Almost sure stability of discrete-time linear systems subject to nested quantization under erasure channels of limited data rate

This paper investigates almost sure stability of discrete-time linear systems over packet erasure forward channel (the channel from the controller to the actuator) and packet erasure backward channel (the channel from the sensor to the controller) of limited data rate, which involves input quantization (for the controller output) and output quantization (for the plant output) with limited data rate. The interaction of output quantization and input quantization may lead to the nested quantizations, which complicates the system design immensely.
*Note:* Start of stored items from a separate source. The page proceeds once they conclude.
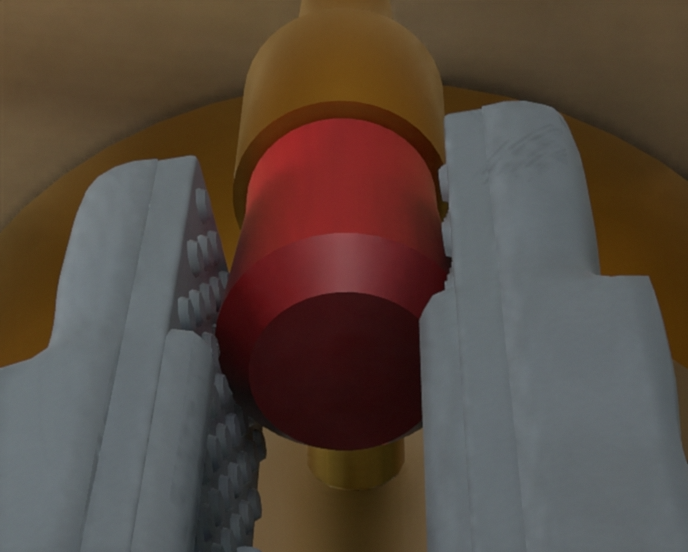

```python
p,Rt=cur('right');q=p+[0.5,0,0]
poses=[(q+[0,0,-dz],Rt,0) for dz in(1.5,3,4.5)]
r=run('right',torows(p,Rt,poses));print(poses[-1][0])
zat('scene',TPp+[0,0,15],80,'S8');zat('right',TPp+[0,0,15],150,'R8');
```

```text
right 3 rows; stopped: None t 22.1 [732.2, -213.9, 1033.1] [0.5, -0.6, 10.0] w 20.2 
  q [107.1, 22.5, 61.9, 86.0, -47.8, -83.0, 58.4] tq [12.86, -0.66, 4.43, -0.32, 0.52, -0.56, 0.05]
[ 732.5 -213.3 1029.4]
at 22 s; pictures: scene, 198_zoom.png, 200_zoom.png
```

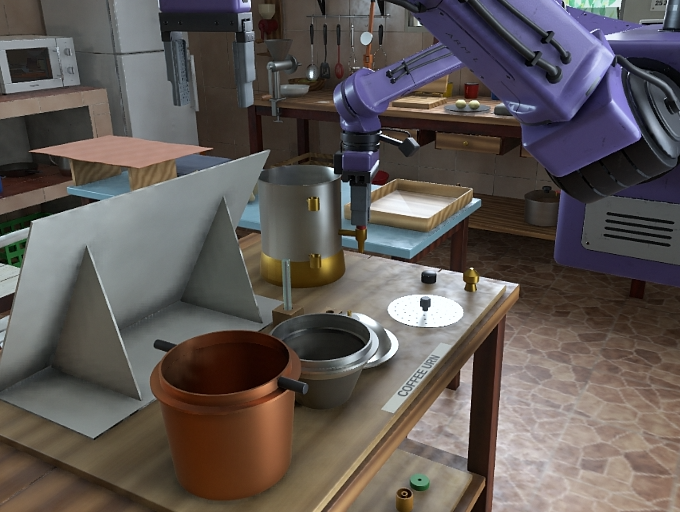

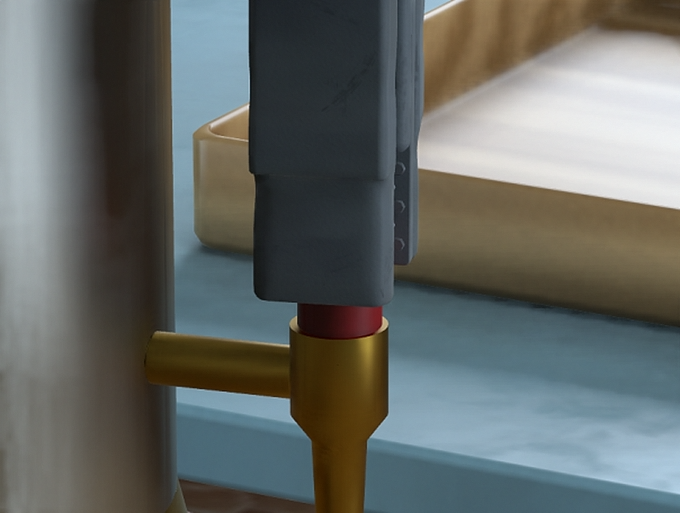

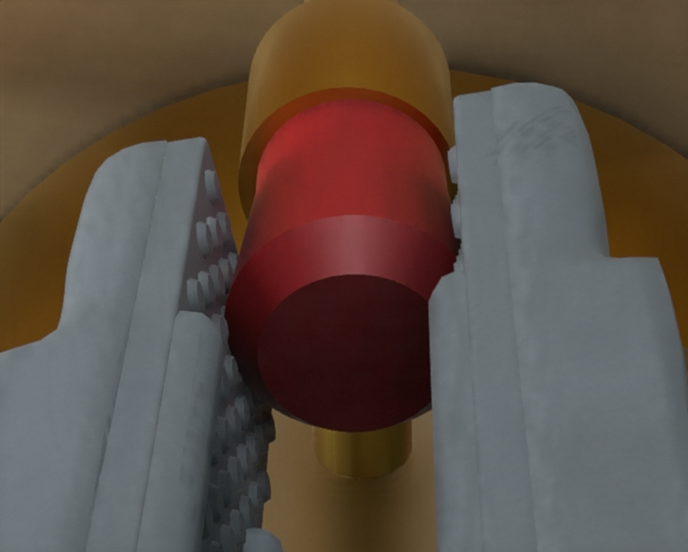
Moreover, only by the plant output or the controller output received by their quantizers, the quantizers can not decide the dynamics of quantization region of the plant output and the controller output under packet erasure forward and backward channels, so some dynamical systems are constructed to represent the dynamics of quantization region for quantizing the outputs of the system and the controller. Specially, the state vector of the dynamical systems composes of not only the real outputs of the system and the controller but also their quantized values at last time. By these dynamical systems the considered system is modeled by a stochastic difference system, and the considered problem is transformed into the almost sure stability problem of the stochastic difference system. With spherical polar coordinate quantizer and the constructed systems, a quantization method is presented for solving nested quantization with limited data rate and achieving almost sure stability of the systems under the packet erasure channels. Numerical examples show the effectiveness of the results.